Filming for season 1 began in August 2016 in the South of France until February 2017. The Clios' lavish "Villa Carmella" estate was filmed at the Chateau Diter in the Cote d'Azur. In a 2018 interview, Sophie Petzal explained she had been brought in to the rewrite the finale. The first episode of the series debuted at the MIPTV Media Market event in Cannes on 3 April 2017.

Filming for season 2 started on 21 May 2018 to September 2018 in the Cote d'Azur, Monza, Nice, and Monaco for a 2019 release. Joining the show are Will Arnett, Juliet Stevenson, Poppy Delevingne, Jack Fox and Grégory Fitoussi, returning cast include Julia Stiles, Lena Olin, Roxane Duran and Dimitri Leonidas.

==Reception==
===Ratings===
Sky stated that first episode of Riviera drew 1.2 million viewers live and on-demand, the largest audience for a Sky original series premiere since Fortitude in 2015. BARB announced official consolidated ratings for the episode as 709,000. Variety reported an audience of 2.3 million an episode, and more than 20 million downloads and views total.

===Critical response===
====Season 1====
The Irish Independents Darragh McManus described the season as an "exceedingly well-crafted soap" that is "beautifully filmed...with a stately pace, top-of-the-range acting talent and some interesting little philosophical musings on the nature of money." Writing for The Guardian, Euan Ferguson wrote "the presences and talents of Julia Stiles, Adrian Lester, Phil Davis and Lena Olin," and called the series "borderline unmissable".

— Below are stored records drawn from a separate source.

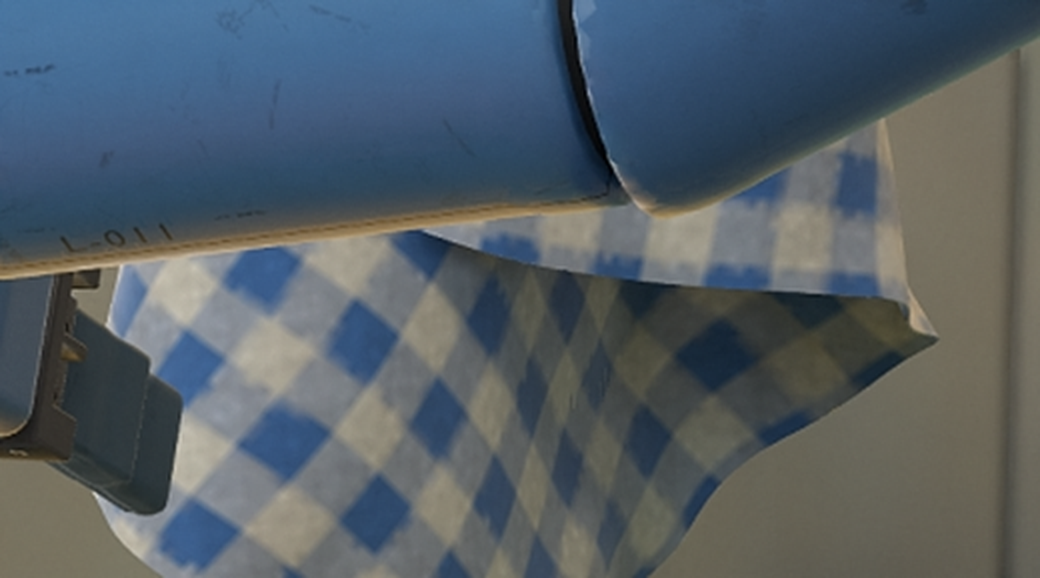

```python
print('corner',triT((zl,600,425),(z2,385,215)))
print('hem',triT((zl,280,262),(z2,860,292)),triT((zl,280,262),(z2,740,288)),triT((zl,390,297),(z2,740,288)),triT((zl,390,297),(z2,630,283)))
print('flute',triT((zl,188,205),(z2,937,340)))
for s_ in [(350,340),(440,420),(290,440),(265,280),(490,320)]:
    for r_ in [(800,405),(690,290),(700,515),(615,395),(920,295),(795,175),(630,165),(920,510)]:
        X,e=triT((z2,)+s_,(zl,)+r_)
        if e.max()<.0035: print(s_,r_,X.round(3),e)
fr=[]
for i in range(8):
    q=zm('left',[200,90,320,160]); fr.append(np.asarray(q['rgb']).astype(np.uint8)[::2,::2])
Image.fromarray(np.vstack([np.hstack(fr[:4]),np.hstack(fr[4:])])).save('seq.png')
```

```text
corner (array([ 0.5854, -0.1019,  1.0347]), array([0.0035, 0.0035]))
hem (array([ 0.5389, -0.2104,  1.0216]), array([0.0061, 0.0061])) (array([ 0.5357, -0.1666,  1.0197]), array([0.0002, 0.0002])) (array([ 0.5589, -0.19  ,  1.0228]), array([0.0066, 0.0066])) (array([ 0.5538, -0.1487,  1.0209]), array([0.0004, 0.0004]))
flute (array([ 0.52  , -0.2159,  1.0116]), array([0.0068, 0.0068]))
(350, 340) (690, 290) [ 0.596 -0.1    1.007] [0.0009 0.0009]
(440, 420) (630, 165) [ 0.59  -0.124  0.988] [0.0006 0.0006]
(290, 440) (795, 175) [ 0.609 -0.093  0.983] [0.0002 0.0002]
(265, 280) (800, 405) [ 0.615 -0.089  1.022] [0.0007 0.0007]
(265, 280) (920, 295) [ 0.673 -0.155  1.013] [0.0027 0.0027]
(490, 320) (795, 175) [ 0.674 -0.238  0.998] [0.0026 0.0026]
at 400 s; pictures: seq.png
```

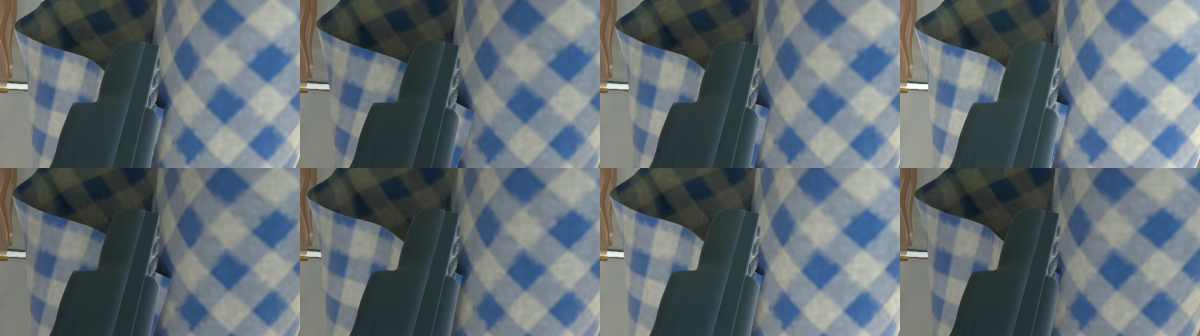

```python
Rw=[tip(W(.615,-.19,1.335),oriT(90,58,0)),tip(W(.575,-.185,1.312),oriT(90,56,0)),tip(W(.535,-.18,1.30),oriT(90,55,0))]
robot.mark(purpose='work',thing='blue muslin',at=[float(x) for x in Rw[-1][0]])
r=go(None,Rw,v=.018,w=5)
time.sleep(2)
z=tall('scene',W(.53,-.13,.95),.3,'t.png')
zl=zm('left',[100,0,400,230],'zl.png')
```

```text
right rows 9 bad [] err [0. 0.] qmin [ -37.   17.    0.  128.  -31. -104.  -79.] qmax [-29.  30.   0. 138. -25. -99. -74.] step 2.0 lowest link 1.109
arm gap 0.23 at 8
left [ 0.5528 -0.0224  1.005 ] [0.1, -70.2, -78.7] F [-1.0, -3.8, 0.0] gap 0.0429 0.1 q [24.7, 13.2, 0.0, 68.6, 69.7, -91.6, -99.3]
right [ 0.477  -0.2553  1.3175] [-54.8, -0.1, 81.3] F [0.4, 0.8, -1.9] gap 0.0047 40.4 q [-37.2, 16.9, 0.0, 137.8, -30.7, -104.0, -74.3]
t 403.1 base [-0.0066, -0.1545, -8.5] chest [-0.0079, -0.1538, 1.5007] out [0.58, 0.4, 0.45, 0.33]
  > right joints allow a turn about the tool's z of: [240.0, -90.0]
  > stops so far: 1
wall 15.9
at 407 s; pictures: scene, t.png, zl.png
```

On the other hand, The Telegraphs Michael Hogan gave the first episode three stars out of five, noting that with Academy Award-winner Neil Jordan as the series' creator and Booker Prize-winner John Banville as co-writer, "the script should have soared but was disappointingly pedestrian." The Guardians Sam Wollaston called the series "awful", concluding that "Riviera might be flashy and moneyed but it lacks personality, charm, humour, soul. It is shallow, vulgar and boring."

====Season 2====
Reviewing the first two episodes, Hogan of The Telegraph gave them two stars, befuddled by the show's success and then declaring "Indeed, amid all the pampered beauties and stubbly playboys, it was hard to find anybody to like, let alone root for. By the end, I was willing that rampaging boar to decimate the lot." Carol Midgley of The Times stated "Riviera is one of those shows about which one could almost write: "So bad it's good." But not quite because it's mostly just bad." This reviewer gave it two stars.

====Season 3====
Carole Midgley of The Times gave the season two out of five stars, stating 'It is a collection of ghastly, charmless people dripping in euro-bling, living obscenely rich lives in places such as Venice and St Tropez, yet who are unhappy because they are not quite rich enough.'.